While the snow fell outside, and many of us took a few minutes to aim our iPhones and BlackBerries out the floor-to-ceiling windows in order to document the oddity, serious work was also going on inside the walls of the Georgia World Congress Center, where the TechAdvantage conference and the annual meeting of the National Rural Electric Cooperative Association were co-located.

With up to eight sessions available at any one time, it was difficult to choose, so I focused my efforts primarily on those sessions in the Engineering and Operations Track (Information Technology and Supply Chain Management were also covered in separate tracks). And, as it turned out, my TechAdvantage experience ended up focusing on meter data management (MDM) and customer interface beyond the meter, two topics that we have discussed with increasing frequency in Intelligent Utility magazine.

In a session entitled “Meter Data Management: What’s the Big Picture for Co-ops?”, Mark Day, vice president of Utility Integrated Solutions, Inc., focused on an overview of MDM, what they can do, and what co-ops can expect out of it. “Key today,” he said, “is that when these meters provide all this information, it actually makes sense that you ought to be able to do something with it.”

“A lot of people in your utility could utilize the data in a lot of different ways,” he told a crowded room, and then went on to explain the different processes to which MDMs can bring a wealth of information.

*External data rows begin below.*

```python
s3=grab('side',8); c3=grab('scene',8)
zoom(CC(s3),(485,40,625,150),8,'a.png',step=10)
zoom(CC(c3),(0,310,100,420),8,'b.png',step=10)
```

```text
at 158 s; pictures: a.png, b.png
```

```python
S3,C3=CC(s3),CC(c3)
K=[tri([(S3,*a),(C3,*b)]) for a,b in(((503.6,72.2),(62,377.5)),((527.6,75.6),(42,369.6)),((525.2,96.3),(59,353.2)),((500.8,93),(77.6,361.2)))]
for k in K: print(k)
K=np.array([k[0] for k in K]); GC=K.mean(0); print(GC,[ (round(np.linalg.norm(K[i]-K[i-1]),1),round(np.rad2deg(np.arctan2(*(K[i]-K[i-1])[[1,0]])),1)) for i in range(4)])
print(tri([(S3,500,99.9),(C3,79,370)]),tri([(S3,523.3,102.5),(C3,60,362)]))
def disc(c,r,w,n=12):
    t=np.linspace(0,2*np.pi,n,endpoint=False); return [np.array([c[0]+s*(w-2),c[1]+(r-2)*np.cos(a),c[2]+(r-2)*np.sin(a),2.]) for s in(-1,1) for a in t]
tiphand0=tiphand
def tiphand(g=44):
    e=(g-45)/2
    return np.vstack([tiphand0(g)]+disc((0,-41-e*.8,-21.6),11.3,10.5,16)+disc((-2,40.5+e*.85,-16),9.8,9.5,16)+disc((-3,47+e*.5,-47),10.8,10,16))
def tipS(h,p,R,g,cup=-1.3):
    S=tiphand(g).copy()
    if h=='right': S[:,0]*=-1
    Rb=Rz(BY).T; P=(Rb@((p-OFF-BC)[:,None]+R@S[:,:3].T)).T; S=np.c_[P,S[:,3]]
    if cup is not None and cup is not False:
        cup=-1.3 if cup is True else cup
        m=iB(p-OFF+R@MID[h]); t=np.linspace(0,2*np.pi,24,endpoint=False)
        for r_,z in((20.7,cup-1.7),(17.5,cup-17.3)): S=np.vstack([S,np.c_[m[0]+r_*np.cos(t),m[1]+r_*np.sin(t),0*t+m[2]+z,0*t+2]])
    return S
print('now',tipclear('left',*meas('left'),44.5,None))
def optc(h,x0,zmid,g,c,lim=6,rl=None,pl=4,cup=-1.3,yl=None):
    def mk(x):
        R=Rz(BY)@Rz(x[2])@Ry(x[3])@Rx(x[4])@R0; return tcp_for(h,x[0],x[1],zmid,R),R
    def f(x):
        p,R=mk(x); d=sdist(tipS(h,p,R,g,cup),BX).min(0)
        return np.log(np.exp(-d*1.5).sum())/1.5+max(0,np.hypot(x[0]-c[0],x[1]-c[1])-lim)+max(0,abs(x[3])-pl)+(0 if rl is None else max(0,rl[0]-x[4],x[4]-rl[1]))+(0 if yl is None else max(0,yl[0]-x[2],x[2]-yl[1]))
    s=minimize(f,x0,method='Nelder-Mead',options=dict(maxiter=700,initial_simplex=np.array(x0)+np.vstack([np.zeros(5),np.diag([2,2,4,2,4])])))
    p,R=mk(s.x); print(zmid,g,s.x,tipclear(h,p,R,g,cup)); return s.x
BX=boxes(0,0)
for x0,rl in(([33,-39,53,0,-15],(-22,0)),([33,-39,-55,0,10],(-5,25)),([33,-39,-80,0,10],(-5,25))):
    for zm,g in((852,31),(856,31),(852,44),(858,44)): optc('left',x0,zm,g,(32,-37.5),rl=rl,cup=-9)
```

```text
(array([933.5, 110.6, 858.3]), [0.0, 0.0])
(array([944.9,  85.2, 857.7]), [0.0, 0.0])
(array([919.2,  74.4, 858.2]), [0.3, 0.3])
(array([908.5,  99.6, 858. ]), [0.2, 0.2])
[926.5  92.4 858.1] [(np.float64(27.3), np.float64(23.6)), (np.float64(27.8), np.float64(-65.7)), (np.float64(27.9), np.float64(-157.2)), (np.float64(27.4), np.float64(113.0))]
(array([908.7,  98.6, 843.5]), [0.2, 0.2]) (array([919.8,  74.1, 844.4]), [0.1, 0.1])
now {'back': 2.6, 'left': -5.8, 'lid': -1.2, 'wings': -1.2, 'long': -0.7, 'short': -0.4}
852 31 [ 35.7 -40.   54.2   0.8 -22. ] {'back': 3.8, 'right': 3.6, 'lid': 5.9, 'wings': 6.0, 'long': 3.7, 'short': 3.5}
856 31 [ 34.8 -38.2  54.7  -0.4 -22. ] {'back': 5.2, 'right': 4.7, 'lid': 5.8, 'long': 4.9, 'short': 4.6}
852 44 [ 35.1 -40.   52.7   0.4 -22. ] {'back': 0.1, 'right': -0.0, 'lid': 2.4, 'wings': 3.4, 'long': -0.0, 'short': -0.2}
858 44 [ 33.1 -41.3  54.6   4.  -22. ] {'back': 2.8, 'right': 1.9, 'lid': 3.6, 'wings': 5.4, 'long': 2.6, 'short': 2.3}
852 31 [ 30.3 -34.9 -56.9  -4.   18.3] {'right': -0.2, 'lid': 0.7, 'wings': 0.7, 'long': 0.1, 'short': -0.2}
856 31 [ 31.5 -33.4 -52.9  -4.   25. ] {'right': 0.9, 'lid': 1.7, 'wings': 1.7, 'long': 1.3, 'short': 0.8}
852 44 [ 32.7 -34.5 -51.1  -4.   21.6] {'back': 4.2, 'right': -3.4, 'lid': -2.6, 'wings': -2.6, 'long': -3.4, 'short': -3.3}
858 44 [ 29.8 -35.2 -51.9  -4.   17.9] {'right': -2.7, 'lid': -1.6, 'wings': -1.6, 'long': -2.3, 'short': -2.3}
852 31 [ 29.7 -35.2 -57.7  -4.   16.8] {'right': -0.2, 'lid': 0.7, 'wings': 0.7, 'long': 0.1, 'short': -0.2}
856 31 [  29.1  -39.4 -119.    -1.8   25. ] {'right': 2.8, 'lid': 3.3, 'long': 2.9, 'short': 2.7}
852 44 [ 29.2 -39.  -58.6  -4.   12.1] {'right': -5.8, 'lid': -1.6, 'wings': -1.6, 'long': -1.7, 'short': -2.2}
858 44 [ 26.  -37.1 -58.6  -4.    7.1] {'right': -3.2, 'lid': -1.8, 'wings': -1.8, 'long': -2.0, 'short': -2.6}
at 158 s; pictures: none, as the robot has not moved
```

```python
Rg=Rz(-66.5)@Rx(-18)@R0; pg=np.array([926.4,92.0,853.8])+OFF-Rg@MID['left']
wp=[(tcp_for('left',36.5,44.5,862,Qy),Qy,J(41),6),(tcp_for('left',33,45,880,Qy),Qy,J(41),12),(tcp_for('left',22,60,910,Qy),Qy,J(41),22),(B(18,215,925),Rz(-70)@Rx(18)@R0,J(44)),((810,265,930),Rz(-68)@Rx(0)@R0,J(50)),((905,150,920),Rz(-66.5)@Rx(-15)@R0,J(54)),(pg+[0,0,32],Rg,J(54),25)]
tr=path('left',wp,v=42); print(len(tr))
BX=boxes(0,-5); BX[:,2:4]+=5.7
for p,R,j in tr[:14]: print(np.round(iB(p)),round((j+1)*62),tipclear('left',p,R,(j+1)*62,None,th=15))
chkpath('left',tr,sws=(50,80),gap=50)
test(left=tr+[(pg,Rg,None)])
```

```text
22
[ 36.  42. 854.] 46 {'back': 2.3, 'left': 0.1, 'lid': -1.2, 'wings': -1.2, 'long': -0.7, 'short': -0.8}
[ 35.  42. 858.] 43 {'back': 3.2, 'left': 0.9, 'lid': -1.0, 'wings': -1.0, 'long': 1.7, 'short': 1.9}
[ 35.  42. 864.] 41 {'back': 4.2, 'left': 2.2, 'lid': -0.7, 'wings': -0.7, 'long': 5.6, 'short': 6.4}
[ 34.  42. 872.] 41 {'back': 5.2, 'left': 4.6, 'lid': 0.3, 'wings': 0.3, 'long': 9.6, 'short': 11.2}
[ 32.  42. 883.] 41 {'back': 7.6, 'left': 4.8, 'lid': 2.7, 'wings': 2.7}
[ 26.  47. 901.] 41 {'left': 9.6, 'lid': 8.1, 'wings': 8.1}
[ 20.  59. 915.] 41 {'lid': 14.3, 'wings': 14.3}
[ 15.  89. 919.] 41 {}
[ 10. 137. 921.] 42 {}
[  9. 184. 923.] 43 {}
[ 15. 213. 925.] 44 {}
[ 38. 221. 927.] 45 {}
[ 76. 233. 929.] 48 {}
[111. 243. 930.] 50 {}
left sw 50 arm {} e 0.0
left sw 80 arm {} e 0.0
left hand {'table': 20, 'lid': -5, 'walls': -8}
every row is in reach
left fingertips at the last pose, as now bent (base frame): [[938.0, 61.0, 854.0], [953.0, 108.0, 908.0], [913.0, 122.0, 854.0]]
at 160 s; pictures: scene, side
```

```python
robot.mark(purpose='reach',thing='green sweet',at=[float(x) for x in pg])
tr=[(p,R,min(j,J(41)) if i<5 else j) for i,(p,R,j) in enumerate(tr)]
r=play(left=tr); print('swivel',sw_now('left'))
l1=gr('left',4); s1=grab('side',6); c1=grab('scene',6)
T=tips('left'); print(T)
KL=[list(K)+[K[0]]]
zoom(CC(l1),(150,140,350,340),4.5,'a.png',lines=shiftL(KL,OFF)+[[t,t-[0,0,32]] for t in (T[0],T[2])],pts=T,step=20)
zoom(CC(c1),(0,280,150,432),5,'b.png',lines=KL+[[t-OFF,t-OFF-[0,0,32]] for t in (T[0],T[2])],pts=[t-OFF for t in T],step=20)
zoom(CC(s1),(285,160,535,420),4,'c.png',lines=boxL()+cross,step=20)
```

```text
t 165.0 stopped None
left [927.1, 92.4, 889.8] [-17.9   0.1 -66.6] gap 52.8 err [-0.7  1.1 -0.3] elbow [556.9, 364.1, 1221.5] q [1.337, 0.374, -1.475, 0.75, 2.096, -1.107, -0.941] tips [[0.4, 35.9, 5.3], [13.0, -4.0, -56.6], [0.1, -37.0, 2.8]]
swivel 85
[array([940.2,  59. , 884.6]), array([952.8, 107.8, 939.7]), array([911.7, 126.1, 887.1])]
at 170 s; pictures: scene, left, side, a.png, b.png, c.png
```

Over lunch, I met Tariq Samad, a corporate fellow with Honeywell Automation and Control Solutions. Afterwards, he took the lead in a presentation covering “Customer Interface Beyond the Meter.” Samad, who is also a member of the governing board for the Smart Grid Interoperability Panel, shared his ideas about the homes and buildings side of automation control. “Building automation controls 66 percent of energy use in homes and buildings today,” he told us. “The smart grid will enable more.”

The realization of smart grid benefits, Samad said, will need variable pricing, deployment of controls “beyond the meter,” and standard architecture and communications controls. There is low-hanging fruit here, to be found in leveraging automated meter reading deployments by using controls to achieve demand response and energy efficiency under variable pricing.

Samad went into far more detail than I am able to address in this column, but my next piece will take these thoughts further.

The final session I attended was a peer discussion forum, where utilities were offered the opportunity, with vendors absent, to discuss how to make the most of their advanced metering infrastructure data, and any issues they’d come across, or questions they wanted to ask of each other. Discussion started off slowly, but ramped up pretty quickly, covering in-home displays versus the Internet; using MDM for engineering reasons as well as billing, demand response, and more; and even touched upon the paradigms for prepay versus regular billing.

The next morning, at 4 a.m., I headed for the airport, in hopes my flight was still flying. As I buckled up for what was sure to be a slide of a ride, the taxi driver laughed. “Don’t worry,” he said, “I used to drive in New York City.”